The Supreme Court on Wednesday gave a major fillip to telecom companies by allowing them to claim Central Value Added Tax (CENVAT) for the installation of mobile towers and peripherals like pre-fabricated buildings for which they pay excise duties.
A Bench of Justices BV Nagarathna and N Kotiswar Singh held in a judgment that mobile towers and pre-fabricated buildings (PFBs) or shelters fall within the definition of ‘capital goods’ or ‘inputs’ under the CENVAT Rules, 2004 as they provided essential support for the “effective transmission of mobile signals and enhance their efficiency”.
Overturning earlier orders
The judgment authored by Justice Singh was based on appeals arising out of conflicting opinions on the issue from the Bombay and Delhi High Courts.
The Bombay High Court had ruled against the mobile service providers (MSPs), and in favour of the Revenue Department. It had held that MSPs were not entitled to CENVAT credit on mobile towers and prefabricated buildings. The High Court had concluded that mobile towers and other components did not fall within the definition of ‘capital goods’ as under Rule 2(a)(A) of the CENVAT Rules, nor were they “inputs” within the meaning of Rule 2(k) . For these reasons, the High Court had held that MSPs were not entitled to claim CENVAT credit on duty paid on these items. Whereas the Delhi High Court had favoured extending CENVAT credit to the MSPs.
Both the Revenue department and the MSPs, including Bharti Airtel, had challenged the decisions of the High Courts, seeking an authoritative reading of the law by the Supreme Court.
Capital goods
Justice Singh agreed with the view taken by the Delhi High Court that towers and PFBs were capital goods necessary for MSPs to provide “output service”, that is, mobile telecommunication service.
“Under Rule 3(1)(i), the assessees (MSPs) would be entitled to CENVAT credit on the excise duties paid on these goods,” the court held.
Justice Singh reasoned that any item as long it qualified as a “good” and was “used” for providing output service, would come within the purview of “input” under Rule 2(k) and excise duty paid on such items can be claimed as CENVAT credit which may in turn be used for payment of service tax for the output service provided by the MSPs.
The court acknowledged the contentions of the MSPs that a mobile tower was a part of the ‘Base Transceiver Station’ (BTS) and antenna, all of which form components of an integrated telecom system. “A mobile service cannot be provided by the service provider without tower, antenna and BTS,” the judgment quoted. Likewise, PFBs shelter ancillary items such as battery back-up, rectifier, UPS, gensets, etc which are indispensable components of the mobile telephone system.
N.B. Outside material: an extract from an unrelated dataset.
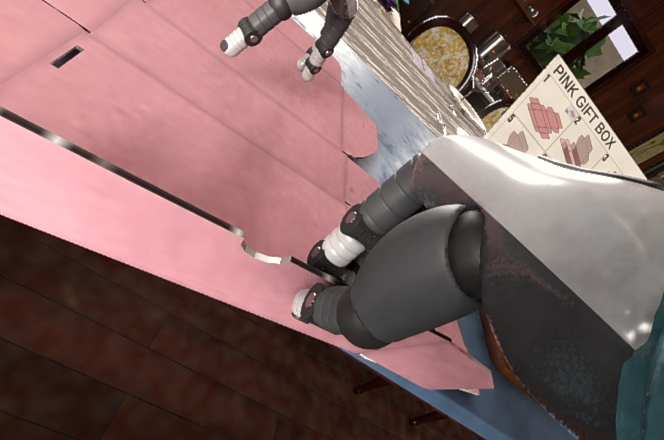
The apex court agreed with the Delhi High Court’s application of the “functional utility test” to hold that mobile towers and PFBs were required by MSPs for “providing output service on a commercial scale”.
The apex court dismissed the Revenue Department’s contention that towers and PFBs were immovable properties which did not answer to the description of ‘goods’.
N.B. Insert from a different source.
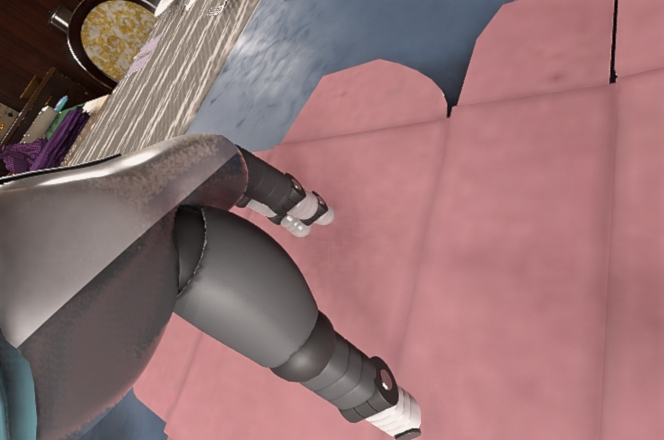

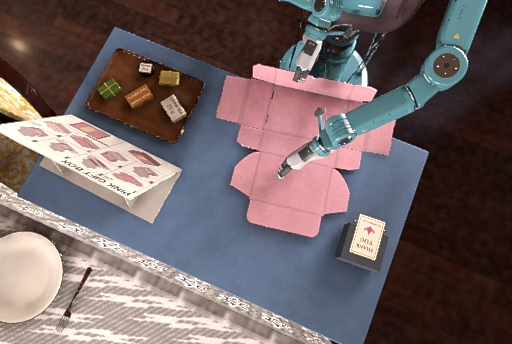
“We are of the opinion that merely because certain articles are attached to the earth, it does not ipso facto render these immovable properties. If such attachment to earth is not intended to be permanent but for providing support to the goods concerned and make their functioning more effective, and if such items can still be dismantled without any damage or without bringing any change in the nature of the goods and can be moved to market and sold, such goods cannot be considered immovable,” the Supreme Court noted.